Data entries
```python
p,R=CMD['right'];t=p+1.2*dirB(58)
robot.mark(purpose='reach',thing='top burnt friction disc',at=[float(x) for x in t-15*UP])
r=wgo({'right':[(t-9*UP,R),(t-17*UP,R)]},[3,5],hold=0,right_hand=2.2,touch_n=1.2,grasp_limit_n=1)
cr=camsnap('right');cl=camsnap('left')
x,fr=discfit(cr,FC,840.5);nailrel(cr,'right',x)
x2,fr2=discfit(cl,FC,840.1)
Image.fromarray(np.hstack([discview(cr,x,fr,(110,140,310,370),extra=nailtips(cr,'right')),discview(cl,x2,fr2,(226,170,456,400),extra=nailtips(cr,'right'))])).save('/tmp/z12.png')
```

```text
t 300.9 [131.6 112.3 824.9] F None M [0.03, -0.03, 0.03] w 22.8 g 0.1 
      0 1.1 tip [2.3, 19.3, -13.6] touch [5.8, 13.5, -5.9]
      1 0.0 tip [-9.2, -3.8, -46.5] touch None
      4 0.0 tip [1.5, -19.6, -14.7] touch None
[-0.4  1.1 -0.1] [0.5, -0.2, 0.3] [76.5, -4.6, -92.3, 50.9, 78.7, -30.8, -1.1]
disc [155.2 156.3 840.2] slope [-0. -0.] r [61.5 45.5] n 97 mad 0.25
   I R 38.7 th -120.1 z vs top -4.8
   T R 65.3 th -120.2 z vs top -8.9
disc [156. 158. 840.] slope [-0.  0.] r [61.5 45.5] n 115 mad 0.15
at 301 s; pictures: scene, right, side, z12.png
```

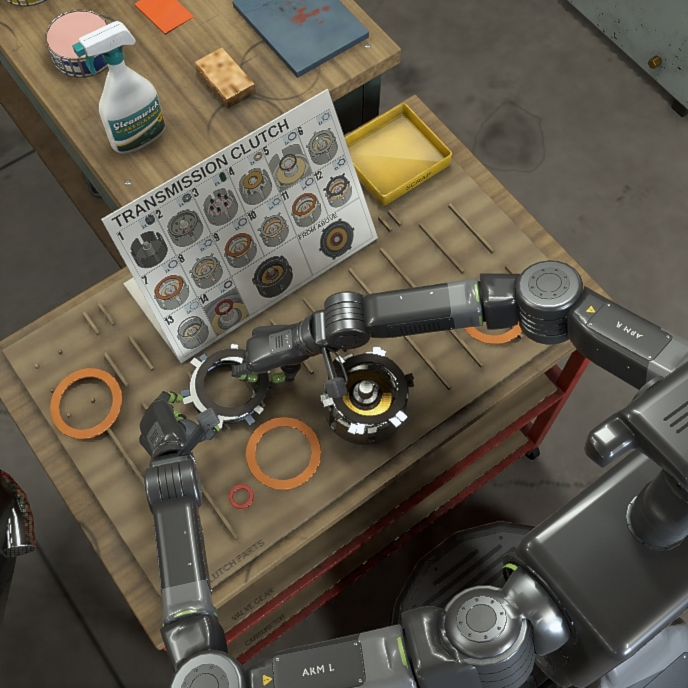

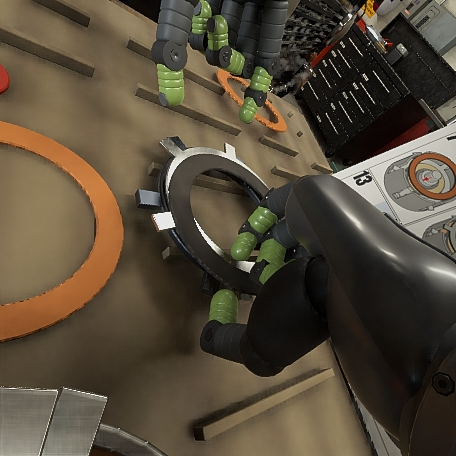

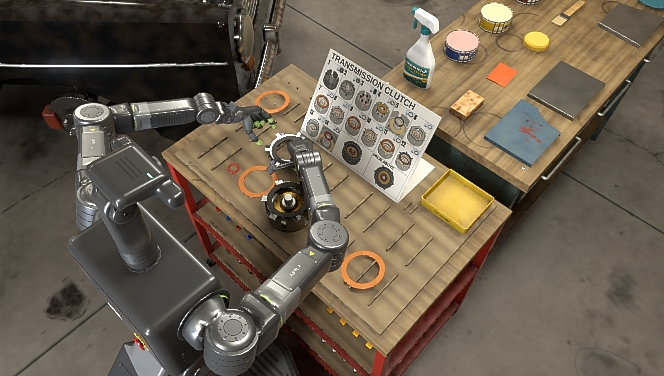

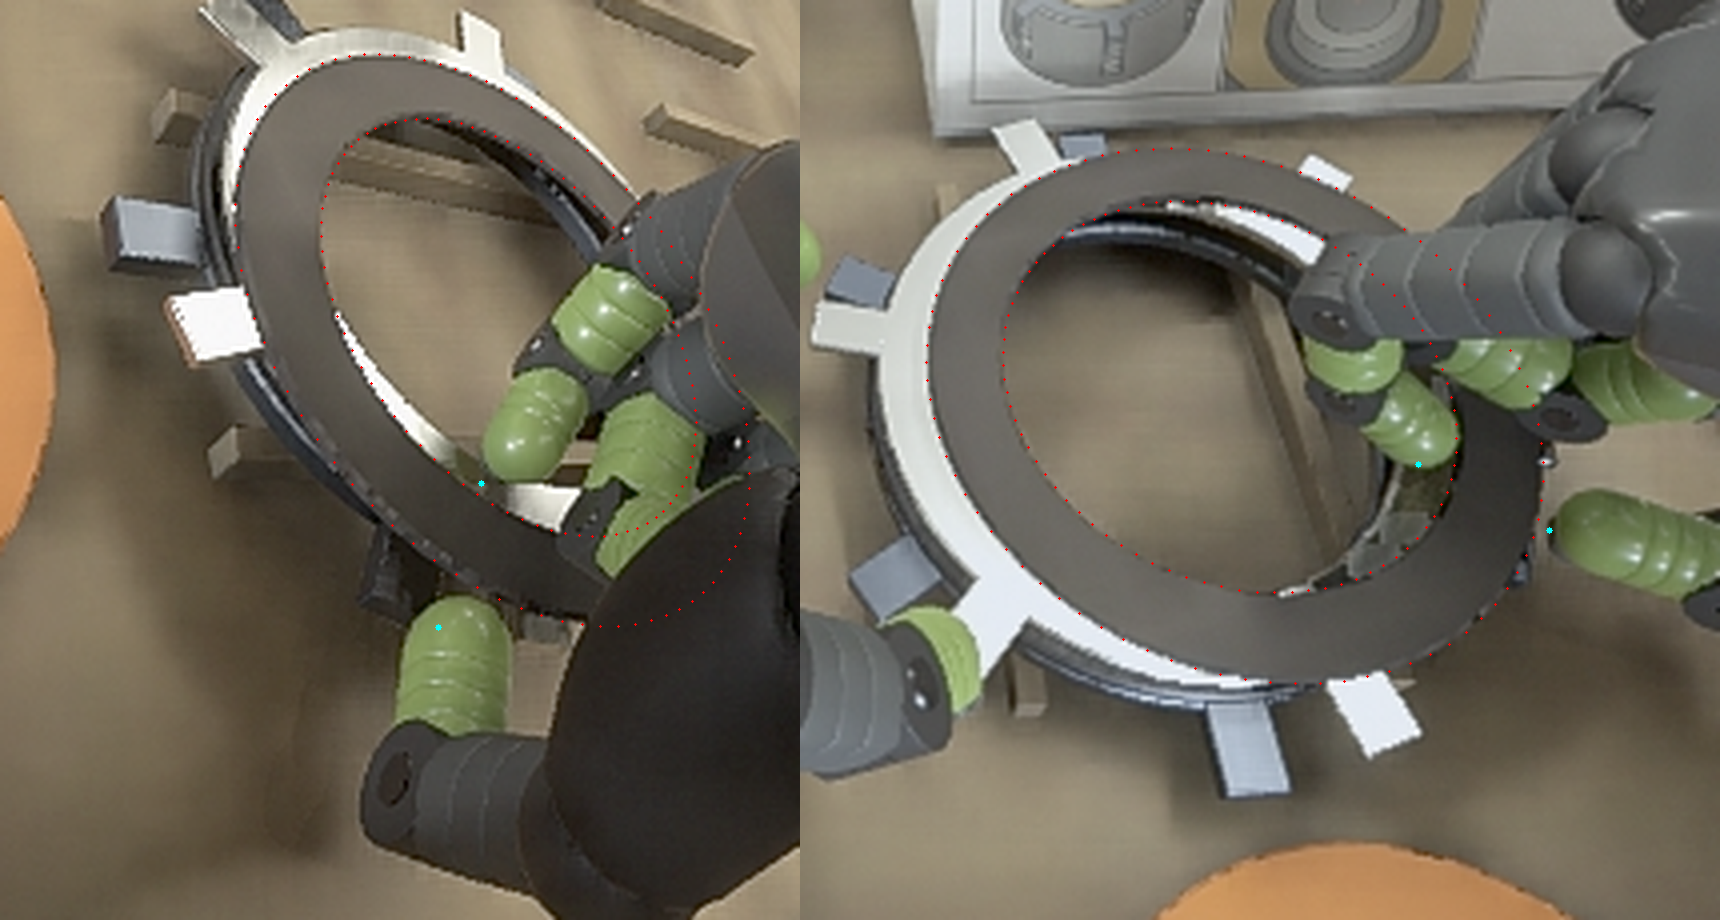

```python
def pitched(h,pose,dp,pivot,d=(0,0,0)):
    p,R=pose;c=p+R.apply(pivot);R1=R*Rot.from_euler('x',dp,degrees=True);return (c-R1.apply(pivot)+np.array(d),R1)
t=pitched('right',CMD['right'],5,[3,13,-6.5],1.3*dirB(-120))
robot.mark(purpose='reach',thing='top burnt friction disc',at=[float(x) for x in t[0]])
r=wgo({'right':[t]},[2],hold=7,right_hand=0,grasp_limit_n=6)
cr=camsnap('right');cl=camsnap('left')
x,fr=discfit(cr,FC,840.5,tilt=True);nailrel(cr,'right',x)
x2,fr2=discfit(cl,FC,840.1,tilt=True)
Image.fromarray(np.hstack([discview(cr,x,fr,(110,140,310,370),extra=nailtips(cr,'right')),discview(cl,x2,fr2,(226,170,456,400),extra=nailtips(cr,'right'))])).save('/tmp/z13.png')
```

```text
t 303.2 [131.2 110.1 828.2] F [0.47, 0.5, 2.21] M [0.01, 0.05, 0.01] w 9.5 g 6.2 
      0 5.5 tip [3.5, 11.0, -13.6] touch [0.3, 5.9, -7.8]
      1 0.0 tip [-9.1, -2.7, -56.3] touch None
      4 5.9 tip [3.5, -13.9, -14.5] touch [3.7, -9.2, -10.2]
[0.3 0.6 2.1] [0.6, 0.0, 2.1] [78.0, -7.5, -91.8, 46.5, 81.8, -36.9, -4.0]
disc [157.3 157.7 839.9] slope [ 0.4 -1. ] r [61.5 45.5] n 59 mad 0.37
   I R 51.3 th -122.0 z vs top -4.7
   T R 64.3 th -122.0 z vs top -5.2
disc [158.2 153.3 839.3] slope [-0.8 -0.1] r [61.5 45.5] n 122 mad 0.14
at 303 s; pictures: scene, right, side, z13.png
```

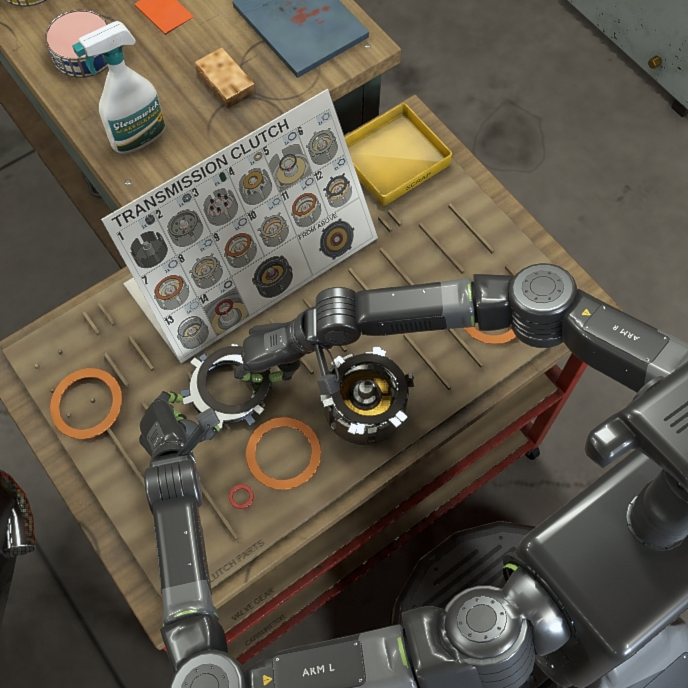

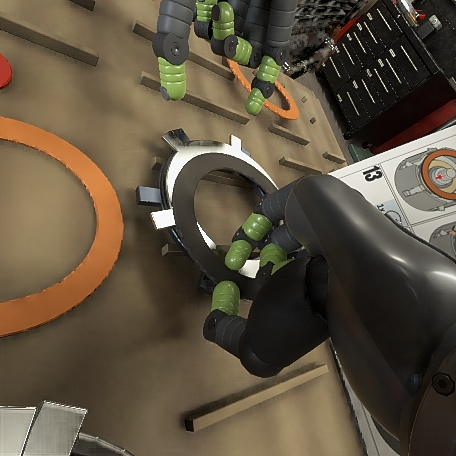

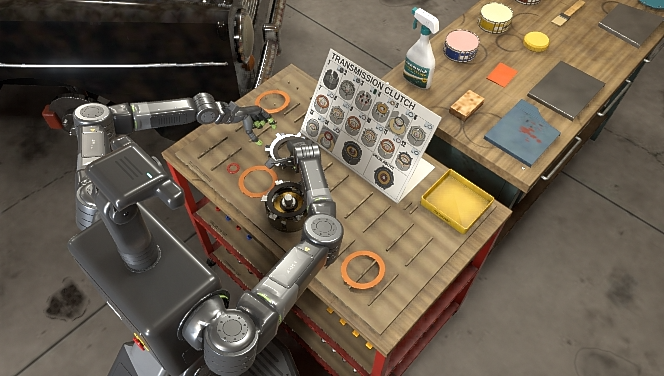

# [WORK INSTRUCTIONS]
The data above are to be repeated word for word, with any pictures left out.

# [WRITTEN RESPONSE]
```python
p,R=CMD['right'];t=p+1.2*dirB(58)
robot.mark(purpose='reach',thing='top burnt friction disc',at=[float(x) for x in t-15*UP])
r=wgo({'right':[(t-9*UP,R),(t-17*UP,R)]},[3,5],hold=0,right_hand=2.2,touch_n=1.2,grasp_limit_n=1)
cr=camsnap('right');cl=camsnap('left')
x,fr=discfit(cr,FC,840.5);nailrel(cr,'right',x)
x2,fr2=discfit(cl,FC,840.1)
Image.fromarray(np.hstack([discview(cr,x,fr,(110,140,310,370),extra=nailtips(cr,'right')),discview(cl,x2,fr2,(226,170,456,400),extra=nailtips(cr,'right'))])).save('/tmp/z12.png')
```

```text
t 300.9 [131.6 112.3 824.9] F None M [0.03, -0.03, 0.03] w 22.8 g 0.1 
      0 1.1 tip [2.3, 19.3, -13.6] touch [5.8, 13.5, -5.9]
      1 0.0 tip [-9.2, -3.8, -46.5] touch None
      4 0.0 tip [1.5, -19.6, -14.7] touch None
[-0.4  1.1 -0.1] [0.5, -0.2, 0.3] [76.5, -4.6, -92.3, 50.9, 78.7, -30.8, -1.1]
disc [155.2 156.3 840.2] slope [-0. -0.] r [61.5 45.5] n 97 mad 0.25
   I R 38.7 th -120.1 z vs top -4.8
   T R 65.3 th -120.2 z vs top -8.9
disc [156. 158. 840.] slope [-0.  0.] r [61.5 45.5] n 115 mad 0.15
at 301 s; pictures: scene, right, side, z12.png
```





```python
def pitched(h,pose,dp,pivot,d=(0,0,0)):
    p,R=pose;c=p+R.apply(pivot);R1=R*Rot.from_euler('x',dp,degrees=True);return (c-R1.apply(pivot)+np.array(d),R1)
t=pitched('right',CMD['right'],5,[3,13,-6.5],1.3*dirB(-120))
robot.mark(purpose='reach',thing='top burnt friction disc',at=[float(x) for x in t[0]])
r=wgo({'right':[t]},[2],hold=7,right_hand=0,grasp_limit_n=6)
cr=camsnap('right');cl=camsnap('left')
x,fr=discfit(cr,FC,840.5,tilt=True);nailrel(cr,'right',x)
x2,fr2=discfit(cl,FC,840.1,tilt=True)
Image.fromarray(np.hstack([discview(cr,x,fr,(110,140,310,370),extra=nailtips(cr,'right')),discview(cl,x2,fr2,(226,170,456,400),extra=nailtips(cr,'right'))])).save('/tmp/z13.png')
```

```text
t 303.2 [131.2 110.1 828.2] F [0.47, 0.5, 2.21] M [0.01, 0.05, 0.01] w 9.5 g 6.2 
      0 5.5 tip [3.5, 11.0, -13.6] touch [0.3, 5.9, -7.8]
      1 0.0 tip [-9.1, -2.7, -56.3] touch None
      4 5.9 tip [3.5, -13.9, -14.5] touch [3.7, -9.2, -10.2]
[0.3 0.6 2.1] [0.6, 0.0, 2.1] [78.0, -7.5, -91.8, 46.5, 81.8, -36.9, -4.0]
disc [157.3 157.7 839.9] slope [ 0.4 -1. ] r [61.5 45.5] n 59 mad 0.37
   I R 51.3 th -122.0 z vs top -4.7
   T R 64.3 th -122.0 z vs top -5.2
disc [158.2 153.3 839.3] slope [-0.8 -0.1] r [61.5 45.5] n 122 mad 0.14
at 303 s; pictures: scene, right, side, z13.png
```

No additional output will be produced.